Data analysis is concerned with the correct interpretation of some data.  Unfortunately, data scientists face many difficulties: statistical outliers, extreme values, background noise, non-stationaries, external trends, or random breaks. A ubiquitous example is long-memory (also called long-range correlations), which was found in a tremendous amount of data sets, such as air temperature, stock prices, heart rate variability and many more. Long-memory can be described by a power law decaying autocorrelation function \(C(\tau)\sim \tau^{-\gamma}\) with the correlation parameter \(0<\gamma<1\) for large values of the time lag \(\tau\).

A major problem for the data analysis of long-memory is the conflict with non-stationarities (for example, an external linear trend). Classical statistical methods identify long-range correlations as non-stationarities, and vice versa. A popular solution to estimate long-memory correctly are detrending methods of fluctuation analysis. The detrended fluctuation analysis (DFA) and the detrending moving average (DMA) are famous examples. These methods are based on the random walk theory: the data points are interpreted as increments of a random walk, one estimates the mean squared displacement of this “random walk”, which scales as

\(\text{MSD}(s) \sim s^\alpha\)

where \(s\) is the time lag. The fluctuation parameter \(\alpha\) is directly related to the correlation parameter \(\gamma=\gamma(\alpha)\). The key property for the success of these methods is that they filter out external nonstationarities. It is straightforward to verify with Monte Carlo simulations that these methods work for a large class of nonstationarites. But it is by far not obvious how and why these methods work at all.

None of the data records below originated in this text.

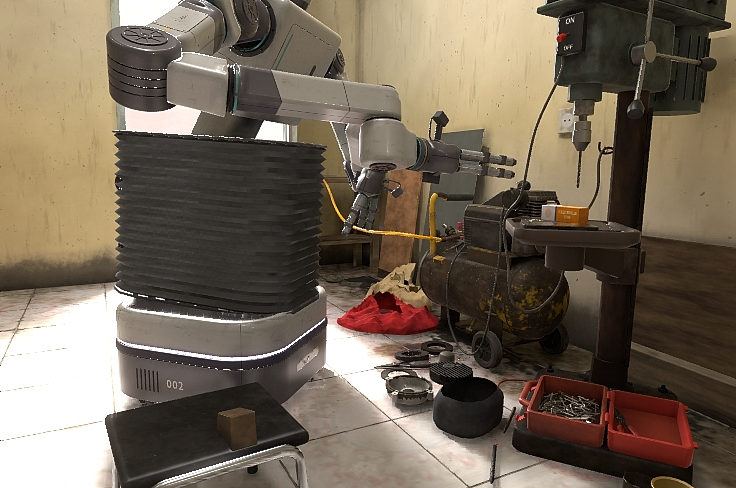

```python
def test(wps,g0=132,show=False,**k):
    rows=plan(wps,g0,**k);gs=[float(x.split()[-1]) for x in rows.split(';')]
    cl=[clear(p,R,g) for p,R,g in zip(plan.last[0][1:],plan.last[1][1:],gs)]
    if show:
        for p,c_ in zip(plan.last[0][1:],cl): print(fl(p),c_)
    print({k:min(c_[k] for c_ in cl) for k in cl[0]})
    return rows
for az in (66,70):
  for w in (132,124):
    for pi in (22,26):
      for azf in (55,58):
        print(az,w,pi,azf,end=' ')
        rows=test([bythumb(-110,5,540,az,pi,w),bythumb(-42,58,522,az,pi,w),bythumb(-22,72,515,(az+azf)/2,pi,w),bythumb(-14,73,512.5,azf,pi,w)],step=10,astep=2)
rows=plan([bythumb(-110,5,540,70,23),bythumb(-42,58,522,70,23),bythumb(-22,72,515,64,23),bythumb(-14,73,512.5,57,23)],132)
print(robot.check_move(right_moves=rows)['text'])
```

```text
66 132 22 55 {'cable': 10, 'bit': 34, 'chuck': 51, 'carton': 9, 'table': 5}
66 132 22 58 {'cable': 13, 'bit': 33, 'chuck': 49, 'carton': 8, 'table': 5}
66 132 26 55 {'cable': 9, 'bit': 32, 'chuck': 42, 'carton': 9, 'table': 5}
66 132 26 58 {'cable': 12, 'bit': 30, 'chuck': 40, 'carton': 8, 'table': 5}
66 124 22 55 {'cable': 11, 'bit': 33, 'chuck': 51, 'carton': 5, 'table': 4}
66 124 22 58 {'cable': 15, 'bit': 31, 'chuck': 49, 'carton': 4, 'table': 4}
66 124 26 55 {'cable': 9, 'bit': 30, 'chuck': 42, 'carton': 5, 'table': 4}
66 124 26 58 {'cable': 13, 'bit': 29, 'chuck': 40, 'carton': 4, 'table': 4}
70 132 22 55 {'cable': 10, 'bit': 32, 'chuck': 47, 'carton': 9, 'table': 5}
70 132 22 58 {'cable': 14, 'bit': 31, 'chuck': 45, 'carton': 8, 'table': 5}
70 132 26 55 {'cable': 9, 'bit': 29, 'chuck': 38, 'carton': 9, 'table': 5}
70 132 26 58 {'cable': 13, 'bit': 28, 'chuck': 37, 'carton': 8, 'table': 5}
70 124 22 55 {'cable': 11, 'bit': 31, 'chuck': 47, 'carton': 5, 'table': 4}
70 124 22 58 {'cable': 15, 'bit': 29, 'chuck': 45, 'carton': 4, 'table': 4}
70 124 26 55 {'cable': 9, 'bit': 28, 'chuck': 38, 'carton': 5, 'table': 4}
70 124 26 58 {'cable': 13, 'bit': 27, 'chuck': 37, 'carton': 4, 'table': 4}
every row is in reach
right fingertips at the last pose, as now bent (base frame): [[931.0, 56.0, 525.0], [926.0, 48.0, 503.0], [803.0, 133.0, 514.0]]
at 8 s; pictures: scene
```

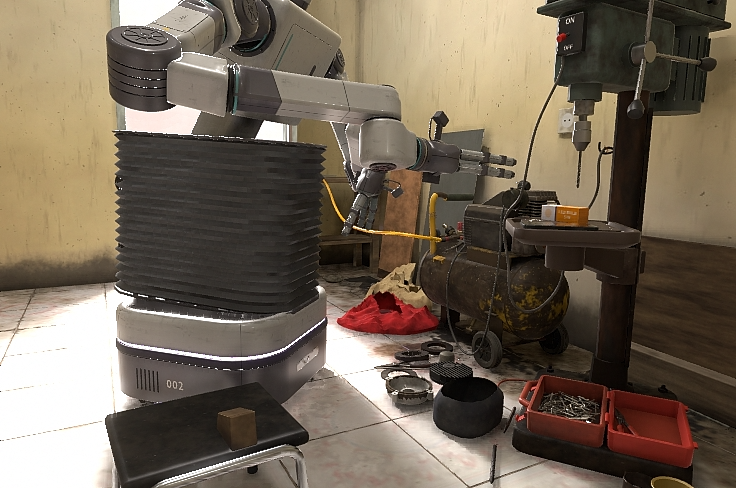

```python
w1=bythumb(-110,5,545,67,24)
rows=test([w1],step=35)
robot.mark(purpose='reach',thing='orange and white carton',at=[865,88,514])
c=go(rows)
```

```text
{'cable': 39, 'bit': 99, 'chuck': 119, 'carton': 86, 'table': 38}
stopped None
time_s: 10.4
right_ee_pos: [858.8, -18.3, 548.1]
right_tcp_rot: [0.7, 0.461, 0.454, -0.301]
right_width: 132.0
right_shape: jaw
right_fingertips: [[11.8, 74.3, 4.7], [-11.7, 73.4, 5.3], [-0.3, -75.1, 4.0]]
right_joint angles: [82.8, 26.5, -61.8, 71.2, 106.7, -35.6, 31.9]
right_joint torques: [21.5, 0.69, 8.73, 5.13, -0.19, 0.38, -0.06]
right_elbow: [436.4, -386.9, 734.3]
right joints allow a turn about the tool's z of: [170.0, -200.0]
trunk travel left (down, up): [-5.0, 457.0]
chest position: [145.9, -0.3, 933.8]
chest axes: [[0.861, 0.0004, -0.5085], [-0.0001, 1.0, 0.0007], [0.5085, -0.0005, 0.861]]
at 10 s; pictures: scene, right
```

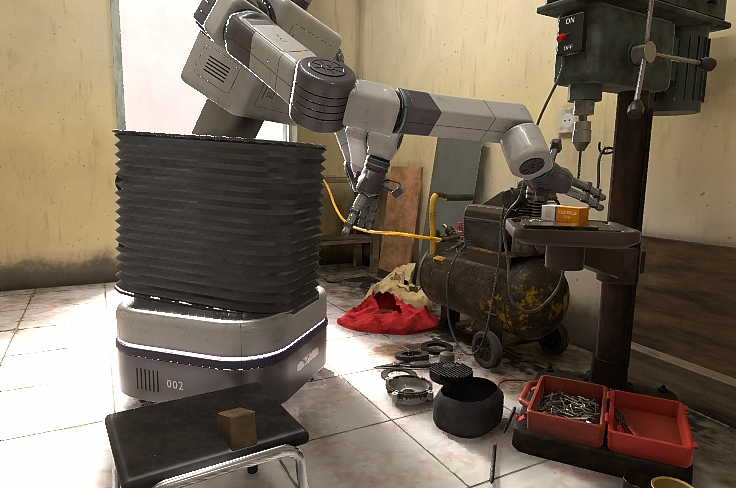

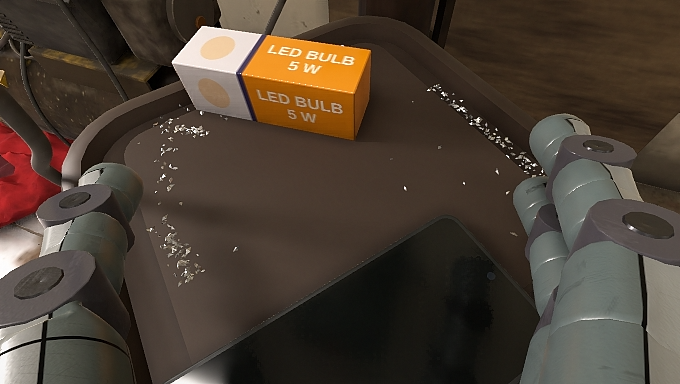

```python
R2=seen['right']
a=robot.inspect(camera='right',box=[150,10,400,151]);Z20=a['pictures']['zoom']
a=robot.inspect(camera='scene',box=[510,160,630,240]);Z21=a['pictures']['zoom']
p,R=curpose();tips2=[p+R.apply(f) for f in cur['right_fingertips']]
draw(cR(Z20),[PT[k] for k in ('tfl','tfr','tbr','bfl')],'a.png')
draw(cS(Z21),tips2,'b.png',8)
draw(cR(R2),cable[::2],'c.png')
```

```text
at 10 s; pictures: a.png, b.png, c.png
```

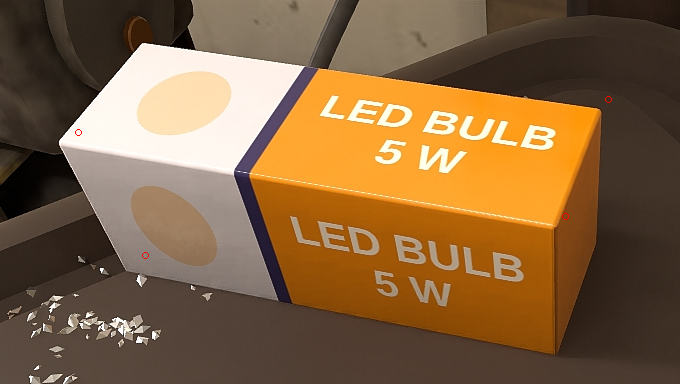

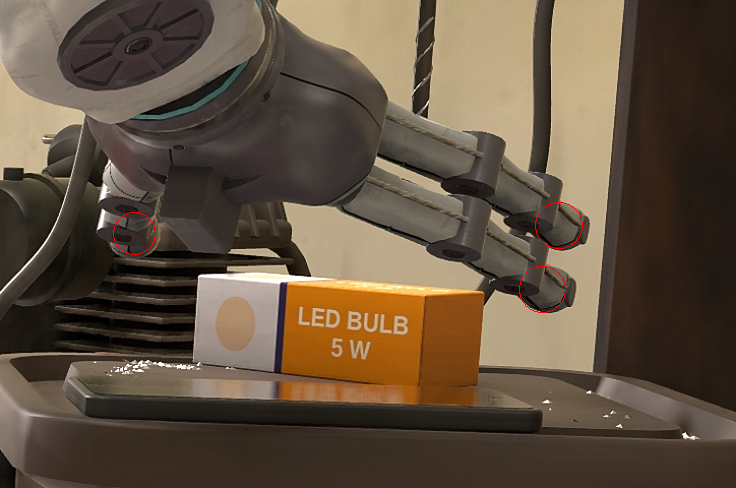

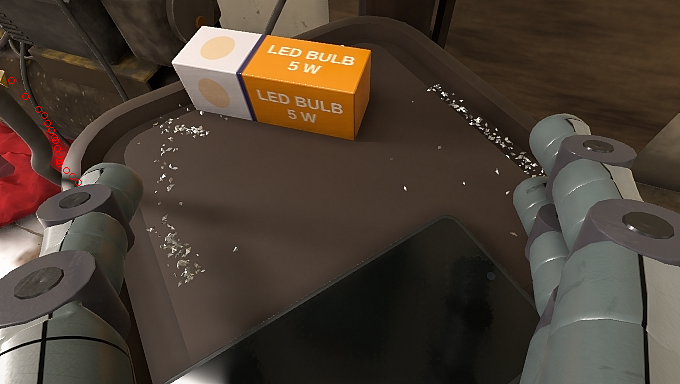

In my PhD thesis at the Max Planck Institute for the Physics of Complex Systems, I developed a general theory for detrending methods of fluctuation analysis. These methods estimate for a given data set the so-called fluctuation function \(F(s)\). We found an exact relationship between \(F(s)\) and the autocovariance function \(C(\tau)\) of the time series

\(F(s) = \sum_{\tau=0}^{s-1}C(\tau)L(\tau,s)\)

with the detrending kernel \(L(\tau,s)\). Based on this formula, we claim two basic principles:

  1. The fluctuation function \(F(s)\) scales as the MSD \(MSD(s)\).
  2. The estimator of the fluctuation function is unbiased.

The first point is necessary for the indirect estimation of the correlation. The second point is the mathematical terminology for “removing external trends”. Hence, we showed what actually happens when the data is detrended. Finally, we calculated \(L(\tau,s)\) for the above DFA and DMA and showed that these methods are specific examples of our general theory.